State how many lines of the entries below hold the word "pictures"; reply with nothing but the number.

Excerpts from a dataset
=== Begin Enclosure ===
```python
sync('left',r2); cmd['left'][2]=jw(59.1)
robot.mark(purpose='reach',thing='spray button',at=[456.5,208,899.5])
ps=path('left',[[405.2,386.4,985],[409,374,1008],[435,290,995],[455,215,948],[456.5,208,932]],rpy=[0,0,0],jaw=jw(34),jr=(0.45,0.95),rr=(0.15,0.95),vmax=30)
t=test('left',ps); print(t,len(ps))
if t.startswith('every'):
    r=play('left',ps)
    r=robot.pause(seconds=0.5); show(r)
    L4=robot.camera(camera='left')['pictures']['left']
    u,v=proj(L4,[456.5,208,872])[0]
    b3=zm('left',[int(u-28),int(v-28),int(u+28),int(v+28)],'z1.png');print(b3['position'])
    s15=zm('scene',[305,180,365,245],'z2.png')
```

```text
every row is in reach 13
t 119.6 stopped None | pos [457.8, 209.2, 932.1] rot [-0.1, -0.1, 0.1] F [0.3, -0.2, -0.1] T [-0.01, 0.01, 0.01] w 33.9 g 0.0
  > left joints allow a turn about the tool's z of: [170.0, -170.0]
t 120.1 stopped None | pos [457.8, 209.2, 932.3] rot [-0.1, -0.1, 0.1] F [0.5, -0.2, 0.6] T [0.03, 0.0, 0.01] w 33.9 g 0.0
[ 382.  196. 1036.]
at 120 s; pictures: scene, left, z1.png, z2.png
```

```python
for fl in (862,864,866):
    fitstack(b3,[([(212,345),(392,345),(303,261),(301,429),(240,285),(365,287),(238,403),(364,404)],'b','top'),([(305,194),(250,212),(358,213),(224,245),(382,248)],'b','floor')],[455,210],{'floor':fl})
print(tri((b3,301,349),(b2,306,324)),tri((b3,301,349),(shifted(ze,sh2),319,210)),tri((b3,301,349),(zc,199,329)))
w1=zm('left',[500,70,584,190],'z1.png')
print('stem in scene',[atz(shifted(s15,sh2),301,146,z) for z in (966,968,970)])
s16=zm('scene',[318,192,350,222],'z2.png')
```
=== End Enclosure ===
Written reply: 2